10.– Nella specie la corrispondenza della disposizione censurata al contenuto della disciplina originaria si giustifica in relazione al dato letterale e cioè al fatto che l’indennità per lavoro festivo compensa la sola ordinaria prestazione di lavoro giornaliero; la previsione risulta così coerente con l’assetto complessivo del trattamento retributivo del lavoro prestato in giornata festiva, il quale favorisce la fruizione del riposo compensativo rispetto alla monetizzazione della prestazione effettuata.

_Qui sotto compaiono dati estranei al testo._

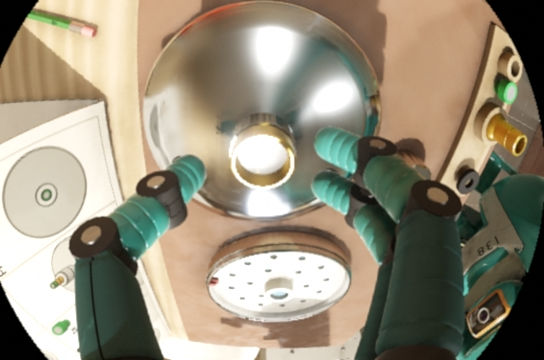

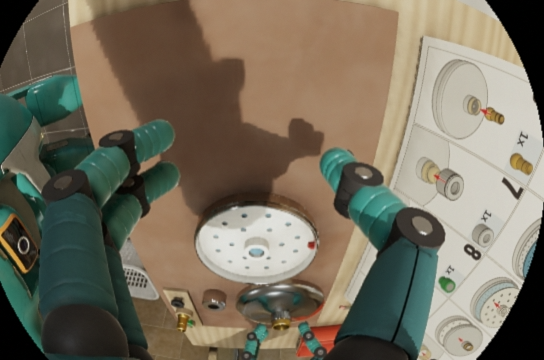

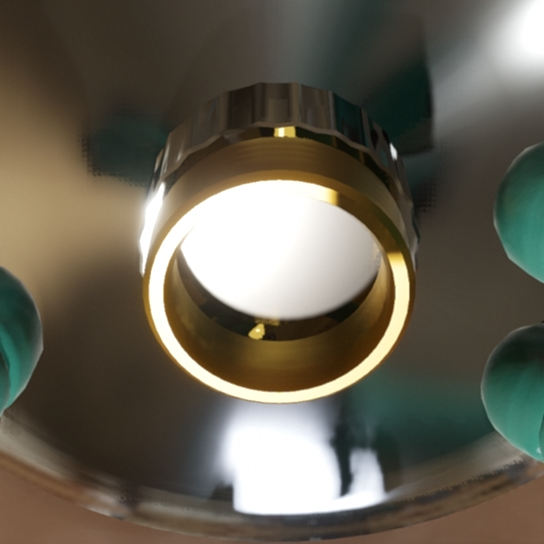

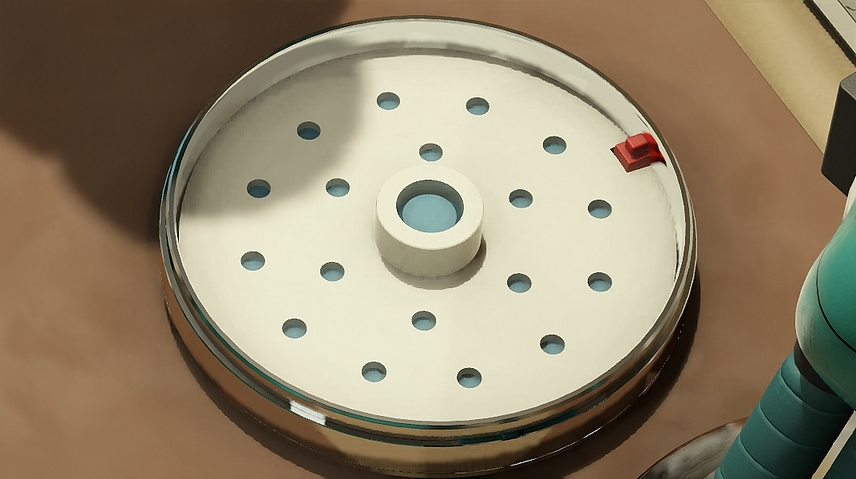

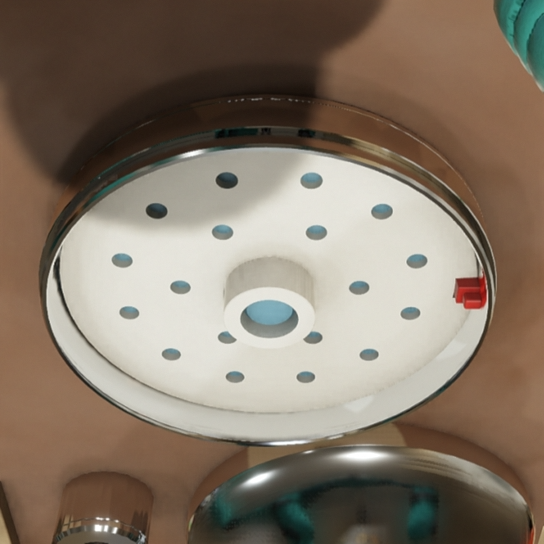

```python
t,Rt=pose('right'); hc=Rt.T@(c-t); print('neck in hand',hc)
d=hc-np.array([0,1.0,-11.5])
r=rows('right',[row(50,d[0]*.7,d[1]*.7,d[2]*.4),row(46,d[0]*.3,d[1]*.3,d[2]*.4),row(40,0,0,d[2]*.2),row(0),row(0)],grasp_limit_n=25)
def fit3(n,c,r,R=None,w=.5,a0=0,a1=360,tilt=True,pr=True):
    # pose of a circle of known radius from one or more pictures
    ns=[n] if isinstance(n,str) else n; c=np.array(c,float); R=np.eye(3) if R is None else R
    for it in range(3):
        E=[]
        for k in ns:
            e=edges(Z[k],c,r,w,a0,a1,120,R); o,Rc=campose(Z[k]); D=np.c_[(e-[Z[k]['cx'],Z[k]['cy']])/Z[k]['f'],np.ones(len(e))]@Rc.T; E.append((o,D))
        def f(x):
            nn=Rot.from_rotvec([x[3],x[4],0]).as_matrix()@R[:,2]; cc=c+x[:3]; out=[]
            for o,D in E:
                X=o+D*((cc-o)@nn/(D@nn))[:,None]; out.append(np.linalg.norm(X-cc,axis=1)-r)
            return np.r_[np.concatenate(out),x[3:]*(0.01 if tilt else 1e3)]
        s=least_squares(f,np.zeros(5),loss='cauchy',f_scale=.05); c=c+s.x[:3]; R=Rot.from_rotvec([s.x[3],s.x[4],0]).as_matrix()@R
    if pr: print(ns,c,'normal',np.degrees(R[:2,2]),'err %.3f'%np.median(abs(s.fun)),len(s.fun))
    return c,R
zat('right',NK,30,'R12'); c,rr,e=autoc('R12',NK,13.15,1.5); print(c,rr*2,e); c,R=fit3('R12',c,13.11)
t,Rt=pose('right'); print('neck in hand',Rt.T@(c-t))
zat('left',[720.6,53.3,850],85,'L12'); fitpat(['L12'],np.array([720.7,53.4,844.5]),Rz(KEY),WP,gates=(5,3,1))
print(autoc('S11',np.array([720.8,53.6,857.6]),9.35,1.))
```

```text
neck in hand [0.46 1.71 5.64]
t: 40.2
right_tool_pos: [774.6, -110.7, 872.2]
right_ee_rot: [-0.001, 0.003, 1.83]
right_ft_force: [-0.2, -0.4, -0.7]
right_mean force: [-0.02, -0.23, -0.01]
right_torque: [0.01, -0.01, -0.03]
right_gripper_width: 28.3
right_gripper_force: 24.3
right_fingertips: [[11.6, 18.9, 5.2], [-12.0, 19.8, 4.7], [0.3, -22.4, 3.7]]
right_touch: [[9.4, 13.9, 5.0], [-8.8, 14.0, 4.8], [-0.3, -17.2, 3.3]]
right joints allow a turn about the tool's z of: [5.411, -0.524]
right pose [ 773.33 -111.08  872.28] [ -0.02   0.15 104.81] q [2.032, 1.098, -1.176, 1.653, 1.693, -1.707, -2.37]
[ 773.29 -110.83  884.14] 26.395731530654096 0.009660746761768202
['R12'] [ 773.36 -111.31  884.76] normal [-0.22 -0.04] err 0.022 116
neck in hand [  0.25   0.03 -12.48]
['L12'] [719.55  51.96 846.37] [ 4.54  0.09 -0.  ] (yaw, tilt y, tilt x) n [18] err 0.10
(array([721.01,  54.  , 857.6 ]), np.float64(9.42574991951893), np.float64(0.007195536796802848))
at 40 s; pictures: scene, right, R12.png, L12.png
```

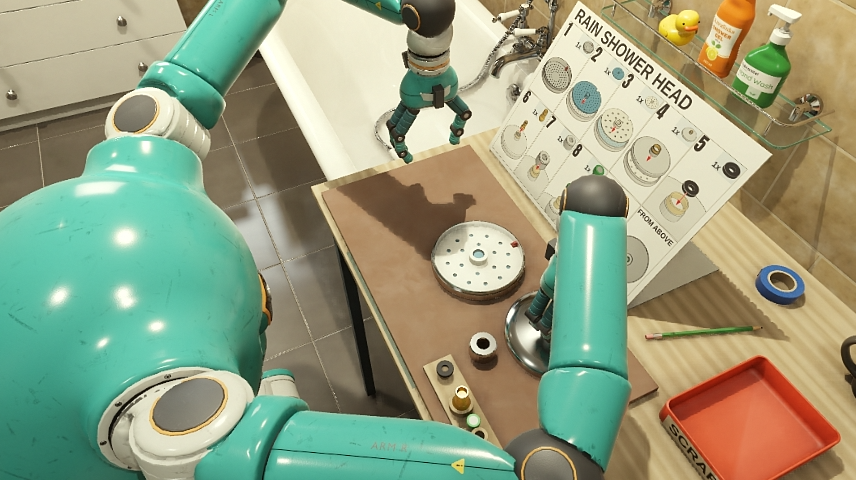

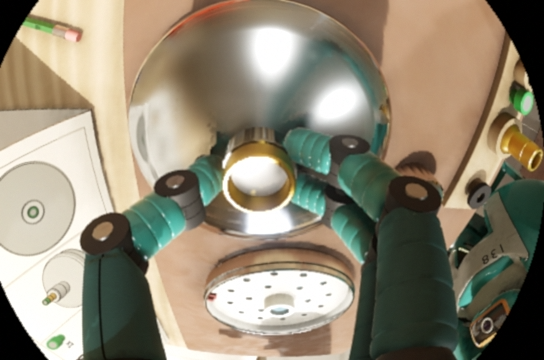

La preclusione posta dalla Corte europea, del resto, è correlata all’esigenza di tutela del legittimo affidamento ingenerato nei consociati, che nel caso in esame non può ritenersi effettivamente ricorrente, stante la riscontrata ambiguità di formulazione del dettato normativo.
11.– Di qui, pertanto, la non fondatezza anche della censura sollevata in riferimento all’art. 117 Cost., in relazione all’art. 6 della CEDU.
per questi motivi
La Corte Costituzionale
dichiara non fondata la questione di legittimità costituzionale dell’art. 1, comma 476, della legge 27 dicembre 2013, n. 147 (Disposizioni per la formazione del bilancio annuale e pluriennale dello Stato – Legge di stabilità 2014), sollevata, in riferimento agli artt. 3 e 117, primo comma, della Costituzione, quest’ultimo in relazione all’art. 6 della Convenzione europea per la salvaguardia dei diritti dell’uomo e delle libertà fondamentali, firmata a Roma il 4 novembre 1950, ratificata e resa esecutiva con la legge 4 agosto 1955, n. 848, dal Consiglio di Stato con l’ordinanza indicata in epigrafe.
Così deciso in Roma, nella sede della Corte costituzionale, Palazzo della Consulta, il 6 aprile 2016.